Когда у золота скупой не ест, не пьет,— Не домовому ль он червонцы бережет?
Богач и поэт
С великим Богачом Поэт затеял суд, И Зевса умолял он за себя вступиться. Обоим велено на суд явиться. Пришли: один и тощ, и худ, Едва одет, едва обут; Другой весь в золоте и спесью весь раздут. «Умилосердися, Олимпа самодержец! Тучегонитель, громовержец!» Кричит Поэт: «чем я виновен пред тобой, Что с юности терплю Фортуны злой гоненье? Ни ложки, ни угла: и всё мое именье В одном воображенье; Меж тем, когда соперник мой, Без выслуг, без ума, равно с твоим кумиром, В палатах окружен поклонников толпой, От роскоши и неги заплыл жиром».— «А это разве ничего, Что в поздний век твоей достигнут лиры звуки?» Юпитер отвечал: «А про него Не только правнуки, не будут помнить внуки. Не сам ли славу ты в удел себе избрал? Ему ж в пожизненность я блага мира дал. Но верь, коль вещи бы он боле понимал, И если бы с его умом была возможность Почувствовать свою перед тобой ничтожность,— Он более б тебя на жребий свой роптал».
Волк и мышонок
Из стада серый Волк В лес овцу затащил, в укромный уголок, Уж разумеется, не в гости: Овечку бедную обжора ободрал, И так ее он убирал, Что на зубах хрустели кости. Но как ни жаден был, а съесть всего не мог; Оставил к ужину запас и подле лёг Понежиться, вздохнуть от жирного обеда. Вот, близкого его соседа, Мышонка запахом пирушки привлекло. Меж мхов и кочек он тихохонько подкрался, Схватил кусок мясца – и с ним скорей убрался К себе домой, в дупло. Увидя похищенье, Волк мой По лесу поднял вой; Кричит он: «Караул! разбой! Держите вора! Разоренье: Расхитили мое именье!»

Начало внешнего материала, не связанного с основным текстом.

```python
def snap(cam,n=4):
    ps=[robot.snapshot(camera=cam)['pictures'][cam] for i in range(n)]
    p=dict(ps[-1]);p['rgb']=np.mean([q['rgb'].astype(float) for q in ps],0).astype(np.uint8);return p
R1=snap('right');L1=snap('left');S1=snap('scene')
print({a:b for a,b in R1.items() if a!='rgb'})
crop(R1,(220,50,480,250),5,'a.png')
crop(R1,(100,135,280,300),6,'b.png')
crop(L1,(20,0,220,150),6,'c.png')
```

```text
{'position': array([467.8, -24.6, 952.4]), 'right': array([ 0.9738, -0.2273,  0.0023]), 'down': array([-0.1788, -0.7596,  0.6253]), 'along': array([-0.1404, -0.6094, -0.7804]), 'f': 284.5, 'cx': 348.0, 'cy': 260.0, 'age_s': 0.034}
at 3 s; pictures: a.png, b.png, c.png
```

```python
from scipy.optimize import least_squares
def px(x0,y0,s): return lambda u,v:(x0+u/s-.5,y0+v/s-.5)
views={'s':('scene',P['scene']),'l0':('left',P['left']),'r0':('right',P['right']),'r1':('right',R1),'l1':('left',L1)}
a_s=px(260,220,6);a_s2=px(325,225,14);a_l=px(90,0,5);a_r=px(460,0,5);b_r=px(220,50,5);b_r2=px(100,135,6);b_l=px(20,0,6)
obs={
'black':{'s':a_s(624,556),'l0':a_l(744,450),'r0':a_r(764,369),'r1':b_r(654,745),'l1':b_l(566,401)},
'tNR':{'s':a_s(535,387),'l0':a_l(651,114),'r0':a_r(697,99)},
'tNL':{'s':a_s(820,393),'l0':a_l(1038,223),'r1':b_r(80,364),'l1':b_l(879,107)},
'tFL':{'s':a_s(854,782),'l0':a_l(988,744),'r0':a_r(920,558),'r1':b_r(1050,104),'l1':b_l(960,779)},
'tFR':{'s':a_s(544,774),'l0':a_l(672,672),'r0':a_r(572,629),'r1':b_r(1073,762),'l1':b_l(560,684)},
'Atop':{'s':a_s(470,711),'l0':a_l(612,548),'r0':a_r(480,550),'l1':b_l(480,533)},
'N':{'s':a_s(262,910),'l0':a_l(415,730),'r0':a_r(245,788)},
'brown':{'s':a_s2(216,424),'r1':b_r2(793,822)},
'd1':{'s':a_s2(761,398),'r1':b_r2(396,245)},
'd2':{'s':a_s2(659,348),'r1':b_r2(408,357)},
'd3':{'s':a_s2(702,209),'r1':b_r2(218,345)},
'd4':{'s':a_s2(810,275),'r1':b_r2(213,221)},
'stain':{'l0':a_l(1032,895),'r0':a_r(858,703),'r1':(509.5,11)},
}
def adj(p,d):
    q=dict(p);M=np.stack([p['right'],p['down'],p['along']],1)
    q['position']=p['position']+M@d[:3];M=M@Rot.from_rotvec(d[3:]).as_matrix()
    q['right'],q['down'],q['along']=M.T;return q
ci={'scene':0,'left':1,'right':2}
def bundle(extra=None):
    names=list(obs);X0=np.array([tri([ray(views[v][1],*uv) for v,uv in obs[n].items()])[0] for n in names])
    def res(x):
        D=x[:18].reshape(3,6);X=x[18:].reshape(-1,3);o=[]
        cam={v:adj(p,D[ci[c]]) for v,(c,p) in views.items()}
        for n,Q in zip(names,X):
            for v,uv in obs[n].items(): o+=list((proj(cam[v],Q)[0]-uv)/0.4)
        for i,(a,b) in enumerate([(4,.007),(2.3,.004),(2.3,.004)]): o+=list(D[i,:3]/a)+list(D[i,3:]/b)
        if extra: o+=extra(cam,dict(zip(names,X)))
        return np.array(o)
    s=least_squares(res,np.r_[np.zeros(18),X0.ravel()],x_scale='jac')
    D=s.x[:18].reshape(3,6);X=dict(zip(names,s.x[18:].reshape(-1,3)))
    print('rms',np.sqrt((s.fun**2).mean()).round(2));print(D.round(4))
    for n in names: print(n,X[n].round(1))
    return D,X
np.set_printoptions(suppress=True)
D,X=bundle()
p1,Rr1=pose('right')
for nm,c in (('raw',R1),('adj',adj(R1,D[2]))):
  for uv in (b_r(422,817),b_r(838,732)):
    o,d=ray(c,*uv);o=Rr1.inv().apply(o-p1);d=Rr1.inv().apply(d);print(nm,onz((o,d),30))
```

Такое ж в городе я видел приключенье: У Климыча судьи часишки вор стянул, И он кричит на вора: караул! [Заключительное нравоучение первоначально читалось: // У Климыча судьи часишки вор стянул, // Он тож кричит на вора: караул! // Хлопочет, // Рад целый мир поднять вверх дном; // А этого и вспомнить он не хочет, // Что сам имение всё нажил грабежом.]
Два мужика
«Здорово, кум Фаддей!» – «Здорово, кум Егор!» — «Ну, каково приятель, поживаешь?» — «Ох, кум, беды моей, что́ вижу, ты не знаешь! Бог посетил меня: я сжег дотла свой двор И по́-миру пошел с тех пор».— «Ка́к-так? Плохая, кум, игрушка!» — «Да так! О Рождестве была у нас пирушка; Я со свечой пошел дать корму лошадям; Признаться, в голове шумело; Я как-то заронил, насилу спасся сам; А двор и всё добро сгорело. Ну, ты как?» – «Ох, Фаддей, худое дело! И на меня прогневался, знать, бог: Ты видишь, я без ног; Как сам остался жив, считаю, право, дивом. Я тож о Рождестве пошел в ледник за пивом, И тоже чересчур, признаться, я хлебнул С друзьями полугару; А чтоб в хмелю не сделать мне пожару, Так я свечу совсем задул: Ан, бес меня впотьмах так с лестницы толкнул. Что сделал из меня совсем не-человека, И вот я с той поры калека».— «Пеняйте на себя, друзья!» Сказал им сват Степан: «Коль молвить правду, я Совсем не чту за чудо, Что ты сожег свой двор, а ты на костылях: Для пьяного и со свечою худо; Да вряд, не хуже ль и впотьмах».